私たちもまた、「こうなりたい」「こう生きたい」と願っていた夢が叶わなかった経験を持っています。就職、結婚、家庭、人間関係、健康など、思い通りにいかないことがいくつもあります。しかし、夢が叶わなかったからといって、神の計画が失われたわけではありません。むしろそこから、神の新しい道が始まるのです。

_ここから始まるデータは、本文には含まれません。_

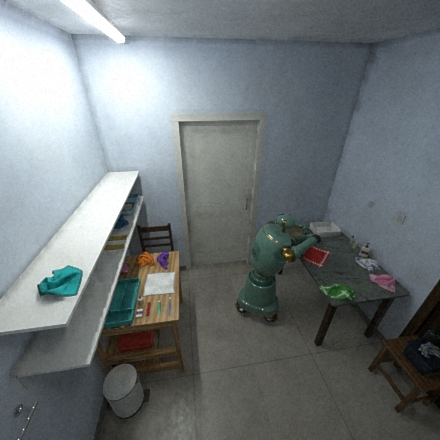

イエスに癒やされた男は、故郷に帰り、自分の体験を語り始めました。「主が私にしてくださったこと」を人々に伝えたのです。そして聖書はこう記します。20節「人々はみな驚いた。」そうです。彼の人生そのものが、神の証しとなったのです。語る言葉よりも、変えられた生き方そのものが福音を伝えていました。
Ⅳ. 神の計画の中で
私たちは「自分の夢」を探しますが、神は「あなたを通して実現したい夢」をお持ちです。それは、必ずしも特別な仕事や才能ではありません。むしろ、あなたの家庭、職場、地域、日々の暮らしの中で、小さな優しさ、誠実な働き、祈り、赦しの言葉。そうした小さな積み重ねの中に、神の夢が息づいているのです。
今は夢がなくても大丈夫です。
「心を尽くして主に信頼し 自分の分別には頼るな。どのような道を歩むときにも主を知れ。主はあなたの道筋をまっすぐにしてくださる。」 (箴言3章5-6節)
「夢が見えない」と感じるとき、人生が止まったように思えることがあります。けれど、神様は私たち一人ひとりのビジョンをもっています。自分でも知らなかった自分の賜物、本来発揮すべき自分の賜物を知ってくださる神様には、一人一人、それぞれの計画があります。今は自分の夢が見えなくても、それが神様のビジョンと一つになる時がくるのです。その神のビジョンへの道のりは、回り道に見えるかも知れません。曲がりくねっていても、必ず神様が計画してくださっている、その人とって最善のビジョンに繋がっていきます。
今は、自分の計画がなくても大丈夫。
「心を尽くして主に信頼し、自分の分別に頼るな。」
─この言葉は、「すべてを自分で決めようとしなくていい」という神の招きです。夢を持てないときこそ、信仰の力が輝きます。主を信じて歩む人の道は、必ず主がまっすぐにされるのです。だから、焦らず、恐れず、今、与えられた一歩を大切に踏み出せば、神はそこに新しい夢を芽生えさせてくださいます。
かつて墓場にいた男が、今は光の中を歩んでいます。悪霊に取りつかれていた人は、イエス・キリストによって新しく造り変えられました。
神はあなたの、行くべき道を知ってくださっています。神様は、私たちを見放しません。
今、目先の願いが叶わなくても、神様のご計画は必ず成し遂げられます。お祈りいたします。